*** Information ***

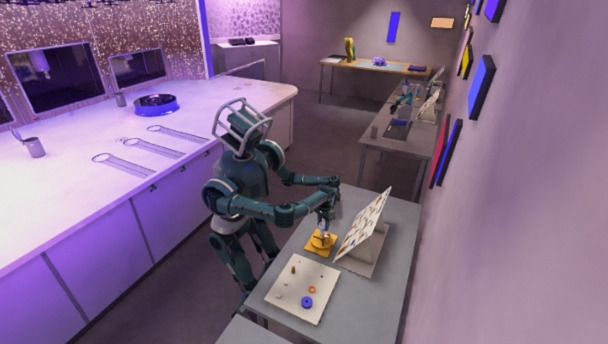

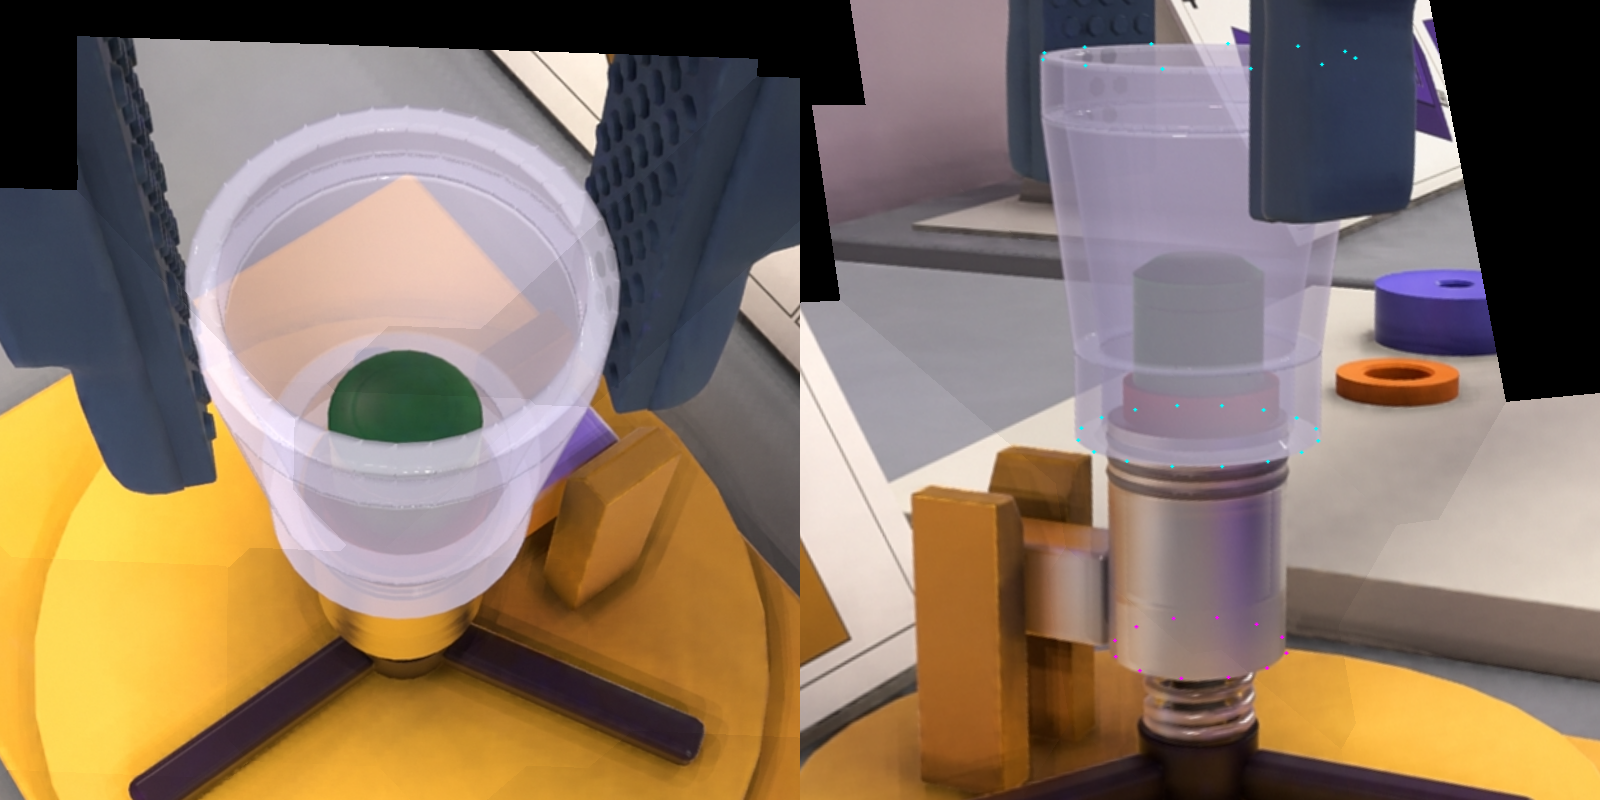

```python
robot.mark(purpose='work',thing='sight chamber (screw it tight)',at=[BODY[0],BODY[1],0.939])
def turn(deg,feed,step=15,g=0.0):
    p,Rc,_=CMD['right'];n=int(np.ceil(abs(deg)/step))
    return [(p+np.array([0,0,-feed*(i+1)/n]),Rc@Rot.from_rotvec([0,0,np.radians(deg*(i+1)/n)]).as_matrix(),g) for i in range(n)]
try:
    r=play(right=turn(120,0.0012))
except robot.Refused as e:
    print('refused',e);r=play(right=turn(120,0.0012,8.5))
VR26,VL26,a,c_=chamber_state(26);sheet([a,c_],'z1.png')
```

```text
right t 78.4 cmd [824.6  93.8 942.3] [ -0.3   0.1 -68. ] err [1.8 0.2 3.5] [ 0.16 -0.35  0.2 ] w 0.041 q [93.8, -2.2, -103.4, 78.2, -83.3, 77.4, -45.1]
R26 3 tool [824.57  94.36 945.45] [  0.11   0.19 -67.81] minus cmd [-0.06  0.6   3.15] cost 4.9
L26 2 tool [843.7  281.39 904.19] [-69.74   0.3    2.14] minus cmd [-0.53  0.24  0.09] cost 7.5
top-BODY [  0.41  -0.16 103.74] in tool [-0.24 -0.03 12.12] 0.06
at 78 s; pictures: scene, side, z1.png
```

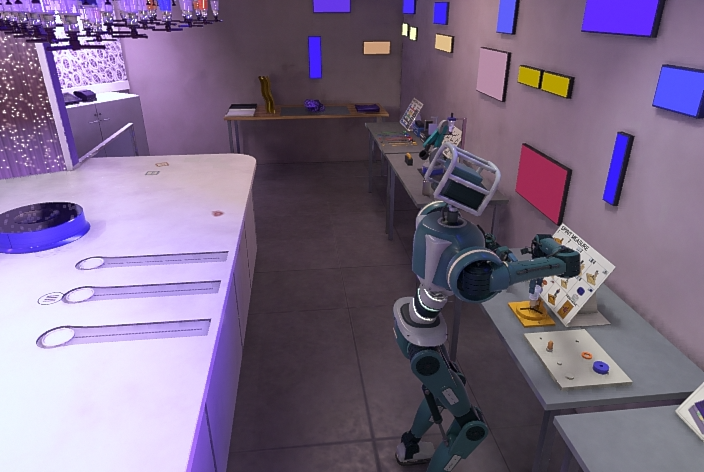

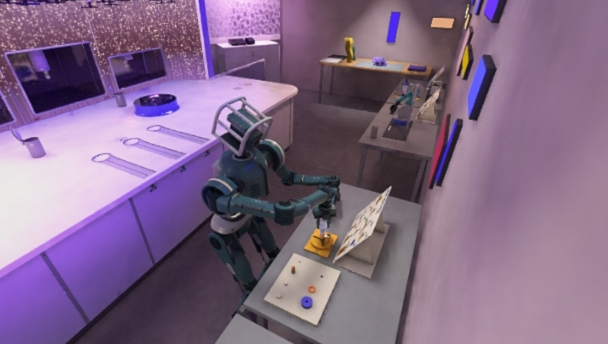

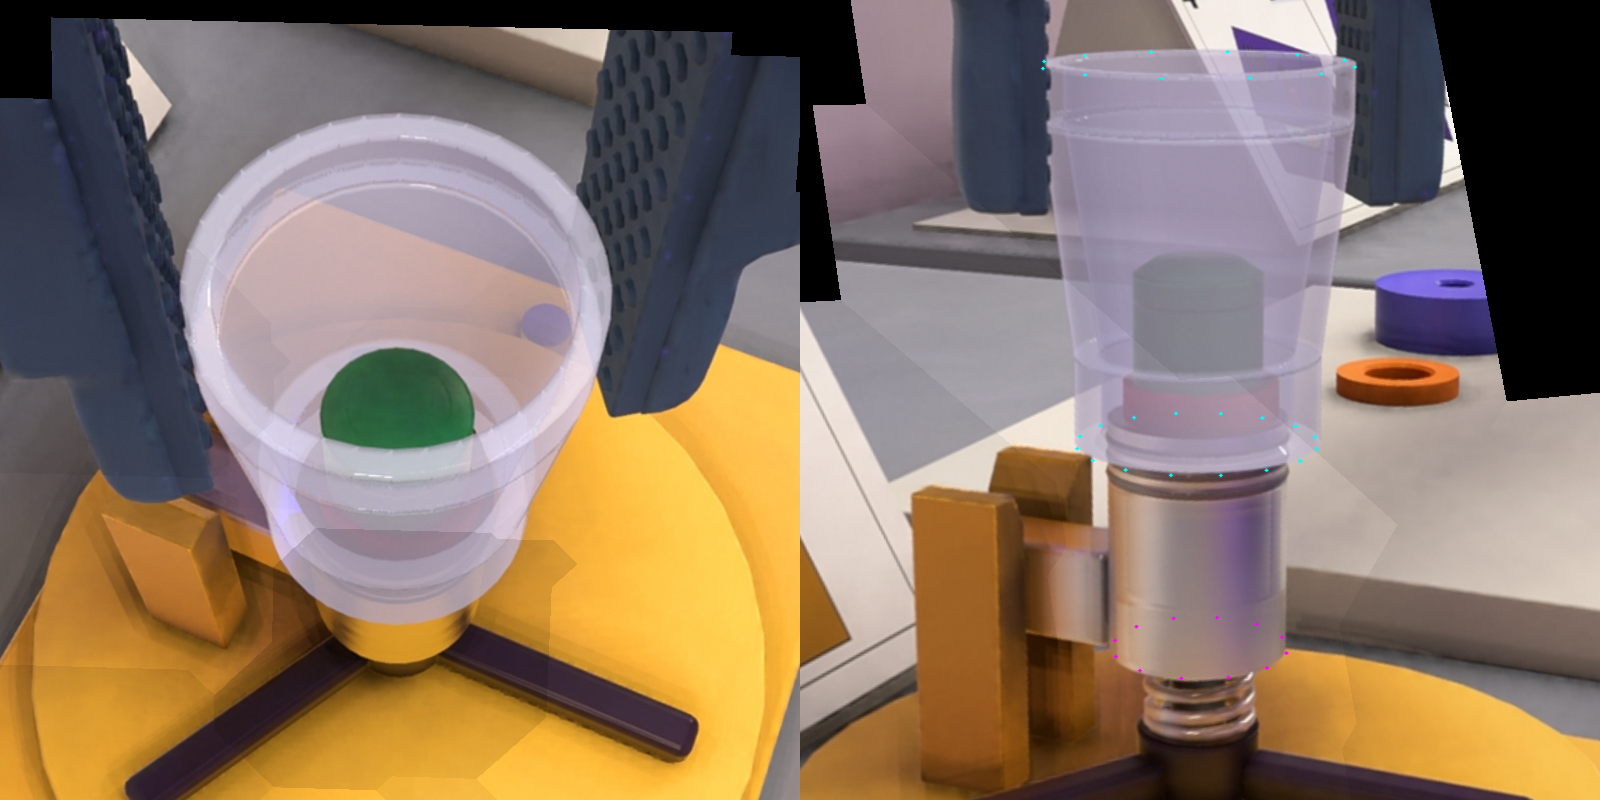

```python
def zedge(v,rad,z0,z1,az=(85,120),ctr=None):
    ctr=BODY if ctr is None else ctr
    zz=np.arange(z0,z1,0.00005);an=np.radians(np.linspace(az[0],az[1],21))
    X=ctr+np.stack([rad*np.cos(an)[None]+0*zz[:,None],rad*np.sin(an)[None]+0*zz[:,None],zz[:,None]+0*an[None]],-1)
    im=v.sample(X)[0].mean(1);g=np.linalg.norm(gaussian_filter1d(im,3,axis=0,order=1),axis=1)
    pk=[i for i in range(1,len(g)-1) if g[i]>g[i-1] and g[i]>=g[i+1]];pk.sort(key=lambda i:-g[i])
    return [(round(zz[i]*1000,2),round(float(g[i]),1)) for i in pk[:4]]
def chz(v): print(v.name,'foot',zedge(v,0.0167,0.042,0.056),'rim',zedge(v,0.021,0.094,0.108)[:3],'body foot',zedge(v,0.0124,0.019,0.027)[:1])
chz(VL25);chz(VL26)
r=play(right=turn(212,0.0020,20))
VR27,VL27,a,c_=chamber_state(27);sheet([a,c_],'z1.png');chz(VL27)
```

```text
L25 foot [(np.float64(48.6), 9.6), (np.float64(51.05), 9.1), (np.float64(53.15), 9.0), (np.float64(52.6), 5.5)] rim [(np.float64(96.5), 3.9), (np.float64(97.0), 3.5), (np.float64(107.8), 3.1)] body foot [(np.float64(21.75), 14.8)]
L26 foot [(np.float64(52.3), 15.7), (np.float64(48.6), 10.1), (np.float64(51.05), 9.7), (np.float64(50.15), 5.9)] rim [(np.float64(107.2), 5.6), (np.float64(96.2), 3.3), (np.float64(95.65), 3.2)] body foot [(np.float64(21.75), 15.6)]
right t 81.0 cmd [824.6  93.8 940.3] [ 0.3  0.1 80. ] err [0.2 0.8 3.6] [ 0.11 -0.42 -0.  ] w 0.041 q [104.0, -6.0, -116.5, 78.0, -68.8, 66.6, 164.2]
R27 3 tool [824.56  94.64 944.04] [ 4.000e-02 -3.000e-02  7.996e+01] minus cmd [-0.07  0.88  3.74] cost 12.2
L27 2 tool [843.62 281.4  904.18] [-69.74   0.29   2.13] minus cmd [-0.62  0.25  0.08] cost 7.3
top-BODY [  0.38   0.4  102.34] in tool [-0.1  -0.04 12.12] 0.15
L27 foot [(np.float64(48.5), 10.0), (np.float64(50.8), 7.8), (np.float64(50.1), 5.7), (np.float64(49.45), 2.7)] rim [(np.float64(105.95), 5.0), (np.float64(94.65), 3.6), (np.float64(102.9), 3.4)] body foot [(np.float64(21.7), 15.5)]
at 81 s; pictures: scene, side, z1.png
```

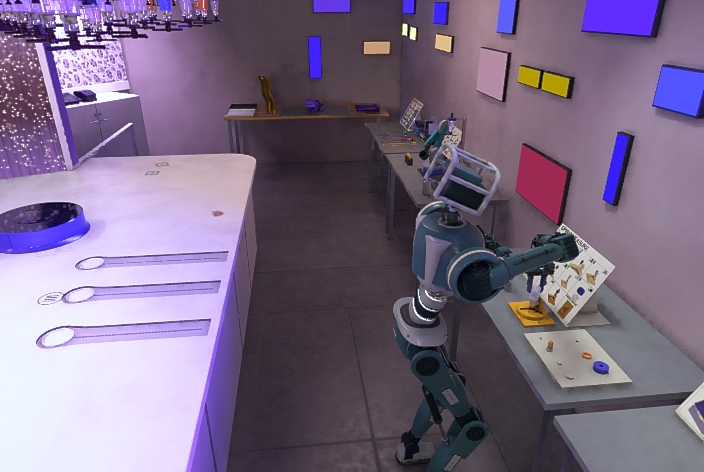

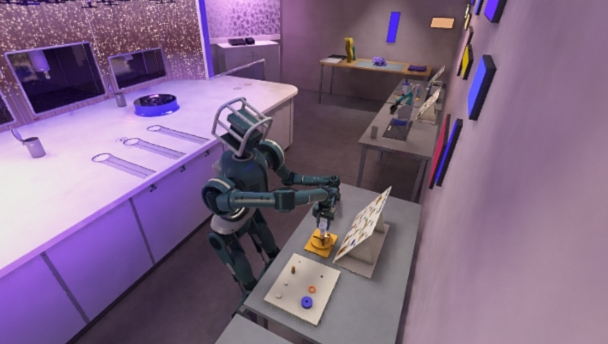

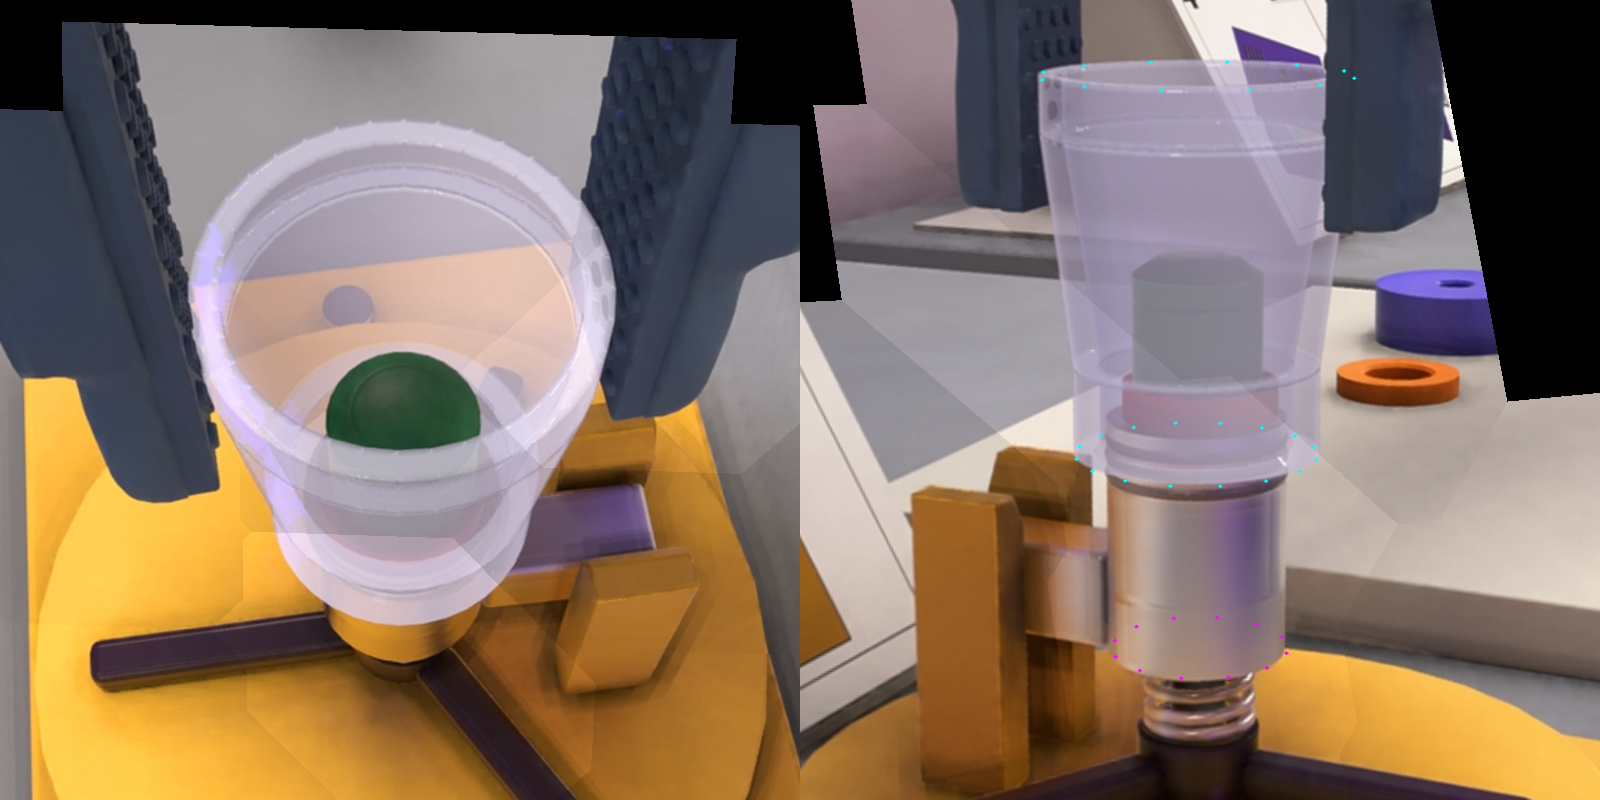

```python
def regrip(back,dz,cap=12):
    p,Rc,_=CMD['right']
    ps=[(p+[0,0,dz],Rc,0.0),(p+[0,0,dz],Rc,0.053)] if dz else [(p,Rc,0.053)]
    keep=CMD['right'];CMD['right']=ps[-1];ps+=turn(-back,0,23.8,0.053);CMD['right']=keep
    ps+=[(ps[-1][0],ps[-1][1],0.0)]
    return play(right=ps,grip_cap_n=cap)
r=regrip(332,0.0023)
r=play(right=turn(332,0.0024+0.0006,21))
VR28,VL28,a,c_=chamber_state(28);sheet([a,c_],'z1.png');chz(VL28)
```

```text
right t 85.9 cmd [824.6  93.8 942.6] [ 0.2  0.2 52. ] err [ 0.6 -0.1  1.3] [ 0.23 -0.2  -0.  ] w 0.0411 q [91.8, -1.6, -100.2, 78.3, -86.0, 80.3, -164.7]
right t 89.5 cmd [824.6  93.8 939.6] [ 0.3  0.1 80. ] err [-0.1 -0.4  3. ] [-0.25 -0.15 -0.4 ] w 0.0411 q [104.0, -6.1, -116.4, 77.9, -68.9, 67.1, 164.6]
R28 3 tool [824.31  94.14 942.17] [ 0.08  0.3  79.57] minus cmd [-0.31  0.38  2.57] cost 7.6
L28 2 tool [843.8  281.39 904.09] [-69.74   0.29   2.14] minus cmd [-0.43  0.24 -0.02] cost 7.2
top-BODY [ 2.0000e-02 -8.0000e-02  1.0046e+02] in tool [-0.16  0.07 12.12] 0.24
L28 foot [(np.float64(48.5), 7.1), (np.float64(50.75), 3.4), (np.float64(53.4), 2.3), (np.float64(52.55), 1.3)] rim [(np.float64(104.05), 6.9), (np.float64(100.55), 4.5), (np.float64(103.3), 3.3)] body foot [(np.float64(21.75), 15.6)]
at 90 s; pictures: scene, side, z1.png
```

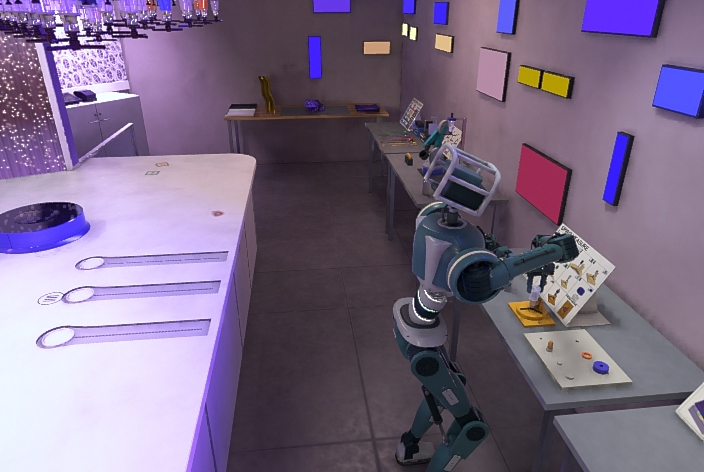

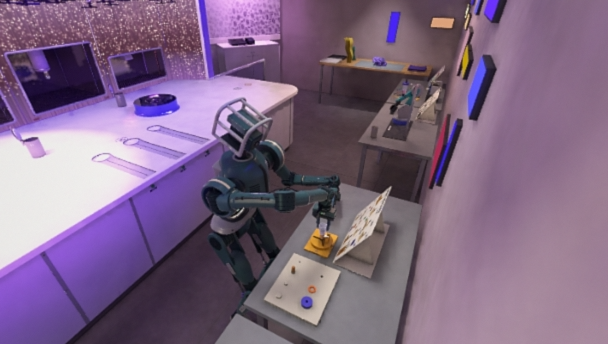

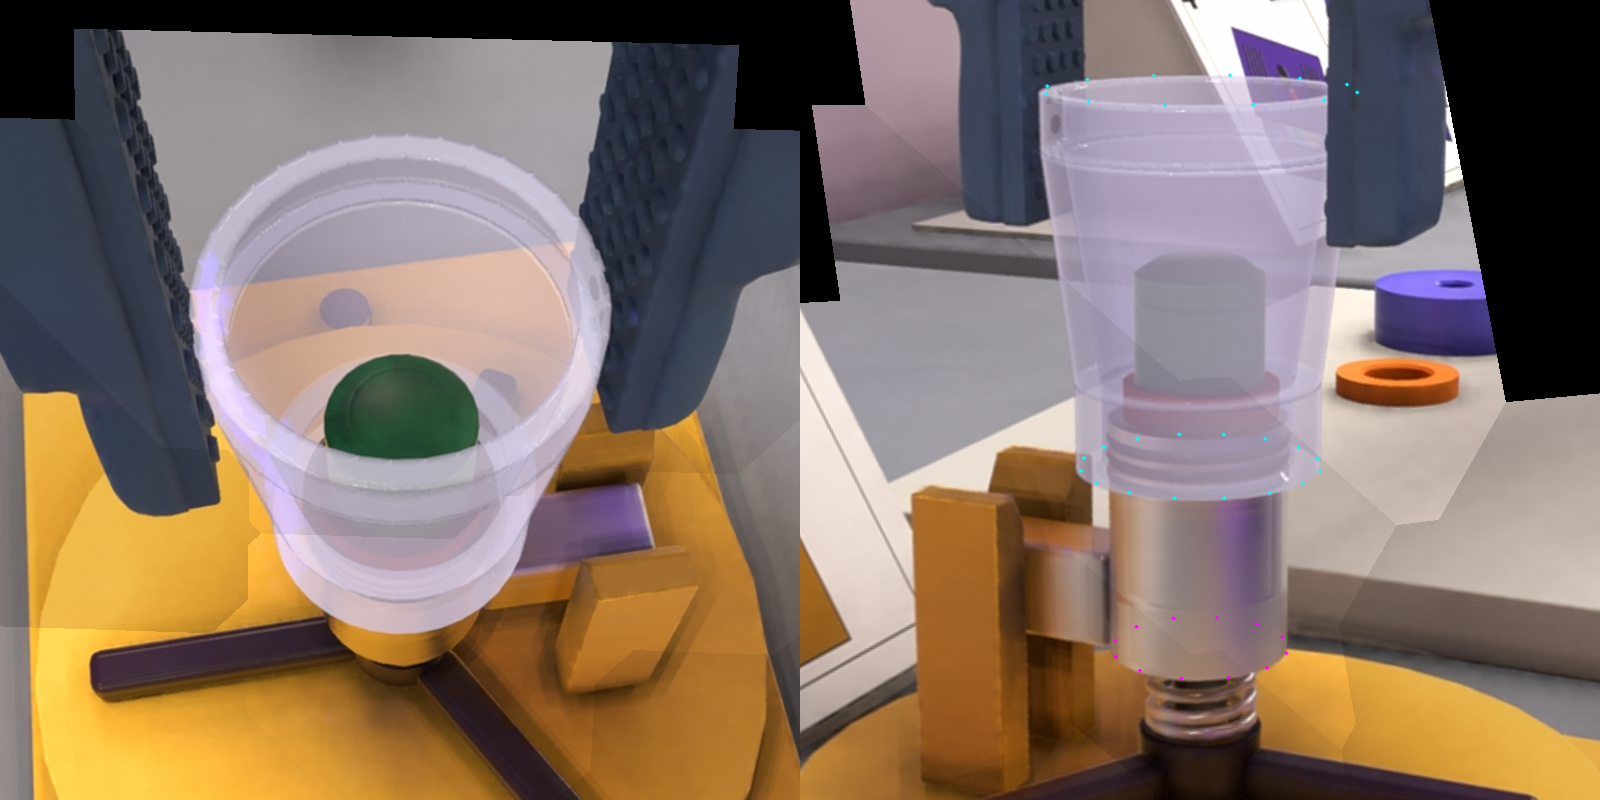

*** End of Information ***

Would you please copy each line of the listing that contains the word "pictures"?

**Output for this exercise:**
at 78 s; pictures: scene, side, z1.png
at 81 s; pictures: scene, side, z1.png
at 90 s; pictures: scene, side, z1.png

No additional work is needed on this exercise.